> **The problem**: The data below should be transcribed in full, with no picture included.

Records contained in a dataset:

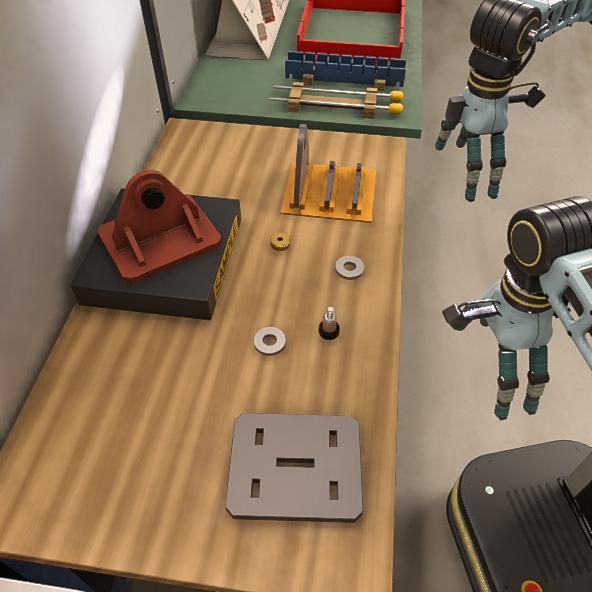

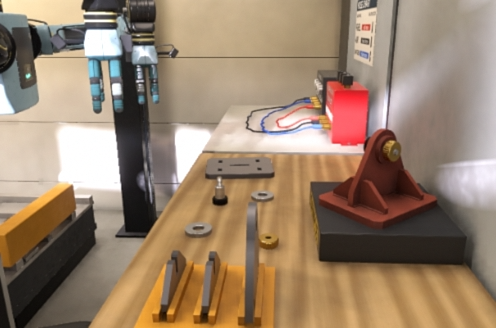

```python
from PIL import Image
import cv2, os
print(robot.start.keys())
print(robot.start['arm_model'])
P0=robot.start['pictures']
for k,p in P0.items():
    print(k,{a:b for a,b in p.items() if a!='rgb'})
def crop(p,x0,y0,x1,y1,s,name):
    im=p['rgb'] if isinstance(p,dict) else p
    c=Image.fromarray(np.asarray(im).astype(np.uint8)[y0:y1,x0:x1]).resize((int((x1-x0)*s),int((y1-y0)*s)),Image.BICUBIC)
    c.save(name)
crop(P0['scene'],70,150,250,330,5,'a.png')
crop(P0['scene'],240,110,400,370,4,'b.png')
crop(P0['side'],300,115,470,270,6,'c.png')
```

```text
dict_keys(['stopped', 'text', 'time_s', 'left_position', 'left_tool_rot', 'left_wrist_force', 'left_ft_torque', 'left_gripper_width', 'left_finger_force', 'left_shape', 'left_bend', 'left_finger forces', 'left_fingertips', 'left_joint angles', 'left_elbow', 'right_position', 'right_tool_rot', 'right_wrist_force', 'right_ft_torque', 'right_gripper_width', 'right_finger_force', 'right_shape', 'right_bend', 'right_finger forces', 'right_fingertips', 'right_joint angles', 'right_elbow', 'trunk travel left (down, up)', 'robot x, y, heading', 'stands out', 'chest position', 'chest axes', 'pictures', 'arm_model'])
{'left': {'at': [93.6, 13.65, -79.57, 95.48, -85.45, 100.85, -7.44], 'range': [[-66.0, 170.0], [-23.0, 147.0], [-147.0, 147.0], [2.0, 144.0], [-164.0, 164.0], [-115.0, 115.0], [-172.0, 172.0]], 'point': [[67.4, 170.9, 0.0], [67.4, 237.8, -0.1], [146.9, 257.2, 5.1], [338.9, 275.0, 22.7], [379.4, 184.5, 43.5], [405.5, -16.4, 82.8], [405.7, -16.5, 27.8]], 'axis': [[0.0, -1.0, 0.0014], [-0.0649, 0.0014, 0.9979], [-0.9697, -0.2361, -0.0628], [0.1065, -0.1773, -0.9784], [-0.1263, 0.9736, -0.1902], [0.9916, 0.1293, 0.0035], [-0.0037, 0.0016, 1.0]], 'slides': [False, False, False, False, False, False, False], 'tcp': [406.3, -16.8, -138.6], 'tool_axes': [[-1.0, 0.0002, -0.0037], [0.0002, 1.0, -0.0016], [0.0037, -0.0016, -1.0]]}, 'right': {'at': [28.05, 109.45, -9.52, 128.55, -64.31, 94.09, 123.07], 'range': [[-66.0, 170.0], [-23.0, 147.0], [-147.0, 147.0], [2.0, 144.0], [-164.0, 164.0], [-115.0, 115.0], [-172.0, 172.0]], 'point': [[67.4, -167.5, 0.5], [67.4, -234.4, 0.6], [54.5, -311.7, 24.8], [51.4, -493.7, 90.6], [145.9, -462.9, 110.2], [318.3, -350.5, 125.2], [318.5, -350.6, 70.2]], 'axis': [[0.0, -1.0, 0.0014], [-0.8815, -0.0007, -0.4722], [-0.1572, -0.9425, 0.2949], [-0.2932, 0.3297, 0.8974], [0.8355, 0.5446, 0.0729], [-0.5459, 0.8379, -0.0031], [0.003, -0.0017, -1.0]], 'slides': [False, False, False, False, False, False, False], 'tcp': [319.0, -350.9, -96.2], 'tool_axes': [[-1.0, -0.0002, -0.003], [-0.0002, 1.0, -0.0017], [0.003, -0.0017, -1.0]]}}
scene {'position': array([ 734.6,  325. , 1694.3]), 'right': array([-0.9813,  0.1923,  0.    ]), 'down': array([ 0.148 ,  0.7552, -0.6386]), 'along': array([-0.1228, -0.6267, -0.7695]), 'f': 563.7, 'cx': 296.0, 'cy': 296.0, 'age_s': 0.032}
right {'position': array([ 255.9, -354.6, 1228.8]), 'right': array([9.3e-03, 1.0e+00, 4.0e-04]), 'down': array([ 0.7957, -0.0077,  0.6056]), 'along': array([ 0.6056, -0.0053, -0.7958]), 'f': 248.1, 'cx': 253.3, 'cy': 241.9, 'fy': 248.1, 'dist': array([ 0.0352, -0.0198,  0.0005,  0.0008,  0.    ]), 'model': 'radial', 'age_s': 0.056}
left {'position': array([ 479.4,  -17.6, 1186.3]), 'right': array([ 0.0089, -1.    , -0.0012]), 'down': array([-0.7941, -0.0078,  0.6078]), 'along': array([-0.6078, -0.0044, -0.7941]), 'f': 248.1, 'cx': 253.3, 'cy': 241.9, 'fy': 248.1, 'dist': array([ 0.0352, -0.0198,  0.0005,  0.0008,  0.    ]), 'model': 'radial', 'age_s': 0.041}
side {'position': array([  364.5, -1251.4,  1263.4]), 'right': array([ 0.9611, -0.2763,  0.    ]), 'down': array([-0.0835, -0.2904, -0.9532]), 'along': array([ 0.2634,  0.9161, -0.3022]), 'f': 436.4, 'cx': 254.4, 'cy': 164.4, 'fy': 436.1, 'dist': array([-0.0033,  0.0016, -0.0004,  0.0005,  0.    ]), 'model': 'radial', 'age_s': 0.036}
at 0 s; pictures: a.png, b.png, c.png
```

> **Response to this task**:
```python
from PIL import Image
import cv2, os
print(robot.start.keys())
print(robot.start['arm_model'])
P0=robot.start['pictures']
for k,p in P0.items():
    print(k,{a:b for a,b in p.items() if a!='rgb'})
def crop(p,x0,y0,x1,y1,s,name):
    im=p['rgb'] if isinstance(p,dict) else p
    c=Image.fromarray(np.asarray(im).astype(np.uint8)[y0:y1,x0:x1]).resize((int((x1-x0)*s),int((y1-y0)*s)),Image.BICUBIC)
    c.save(name)
crop(P0['scene'],70,150,250,330,5,'a.png')
crop(P0['scene'],240,110,400,370,4,'b.png')
crop(P0['side'],300,115,470,270,6,'c.png')
```

```text
dict_keys(['stopped', 'text', 'time_s', 'left_position', 'left_tool_rot', 'left_wrist_force', 'left_ft_torque', 'left_gripper_width', 'left_finger_force', 'left_shape', 'left_bend', 'left_finger forces', 'left_fingertips', 'left_joint angles', 'left_elbow', 'right_position', 'right_tool_rot', 'right_wrist_force', 'right_ft_torque', 'right_gripper_width', 'right_finger_force', 'right_shape', 'right_bend', 'right_finger forces', 'right_fingertips', 'right_joint angles', 'right_elbow', 'trunk travel left (down, up)', 'robot x, y, heading', 'stands out', 'chest position', 'chest axes', 'pictures', 'arm_model'])
{'left': {'at': [93.6, 13.65, -79.57, 95.48, -85.45, 100.85, -7.44], 'range': [[-66.0, 170.0], [-23.0, 147.0], [-147.0, 147.0], [2.0, 144.0], [-164.0, 164.0], [-115.0, 115.0], [-172.0, 172.0]], 'point': [[67.4, 170.9, 0.0], [67.4, 237.8, -0.1], [146.9, 257.2, 5.1], [338.9, 275.0, 22.7], [379.4, 184.5, 43.5], [405.5, -16.4, 82.8], [405.7, -16.5, 27.8]], 'axis': [[0.0, -1.0, 0.0014], [-0.0649, 0.0014, 0.9979], [-0.9697, -0.2361, -0.0628], [0.1065, -0.1773, -0.9784], [-0.1263, 0.9736, -0.1902], [0.9916, 0.1293, 0.0035], [-0.0037, 0.0016, 1.0]], 'slides': [False, False, False, False, False, False, False], 'tcp': [406.3, -16.8, -138.6], 'tool_axes': [[-1.0, 0.0002, -0.0037], [0.0002, 1.0, -0.0016], [0.0037, -0.0016, -1.0]]}, 'right': {'at': [28.05, 109.45, -9.52, 128.55, -64.31, 94.09, 123.07], 'range': [[-66.0, 170.0], [-23.0, 147.0], [-147.0, 147.0], [2.0, 144.0], [-164.0, 164.0], [-115.0, 115.0], [-172.0, 172.0]], 'point': [[67.4, -167.5, 0.5], [67.4, -234.4, 0.6], [54.5, -311.7, 24.8], [51.4, -493.7, 90.6], [145.9, -462.9, 110.2], [318.3, -350.5, 125.2], [318.5, -350.6, 70.2]], 'axis': [[0.0, -1.0, 0.0014], [-0.8815, -0.0007, -0.4722], [-0.1572, -0.9425, 0.2949], [-0.2932, 0.3297, 0.8974], [0.8355, 0.5446, 0.0729], [-0.5459, 0.8379, -0.0031], [0.003, -0.0017, -1.0]], 'slides': [False, False, False, False, False, False, False], 'tcp': [319.0, -350.9, -96.2], 'tool_axes': [[-1.0, -0.0002, -0.003], [-0.0002, 1.0, -0.0017], [0.003, -0.0017, -1.0]]}}
scene {'position': array([ 734.6,  325. , 1694.3]), 'right': array([-0.9813,  0.1923,  0.    ]), 'down': array([ 0.148 ,  0.7552, -0.6386]), 'along': array([-0.1228, -0.6267, -0.7695]), 'f': 563.7, 'cx': 296.0, 'cy': 296.0, 'age_s': 0.032}
right {'position': array([ 255.9, -354.6, 1228.8]), 'right': array([9.3e-03, 1.0e+00, 4.0e-04]), 'down': array([ 0.7957, -0.0077,  0.6056]), 'along': array([ 0.6056, -0.0053, -0.7958]), 'f': 248.1, 'cx': 253.3, 'cy': 241.9, 'fy': 248.1, 'dist': array([ 0.0352, -0.0198,  0.0005,  0.0008,  0.    ]), 'model': 'radial', 'age_s': 0.056}
left {'position': array([ 479.4,  -17.6, 1186.3]), 'right': array([ 0.0089, -1.    , -0.0012]), 'down': array([-0.7941, -0.0078,  0.6078]), 'along': array([-0.6078, -0.0044, -0.7941]), 'f': 248.1, 'cx': 253.3, 'cy': 241.9, 'fy': 248.1, 'dist': array([ 0.0352, -0.0198,  0.0005,  0.0008,  0.    ]), 'model': 'radial', 'age_s': 0.041}
side {'position': array([  364.5, -1251.4,  1263.4]), 'right': array([ 0.9611, -0.2763,  0.    ]), 'down': array([-0.0835, -0.2904, -0.9532]), 'along': array([ 0.2634,  0.9161, -0.3022]), 'f': 436.4, 'cx': 254.4, 'cy': 164.4, 'fy': 436.1, 'dist': array([-0.0033,  0.0016, -0.0004,  0.0005,  0.    ]), 'model': 'radial', 'age_s': 0.036}
at 0 s; pictures: a.png, b.png, c.png
```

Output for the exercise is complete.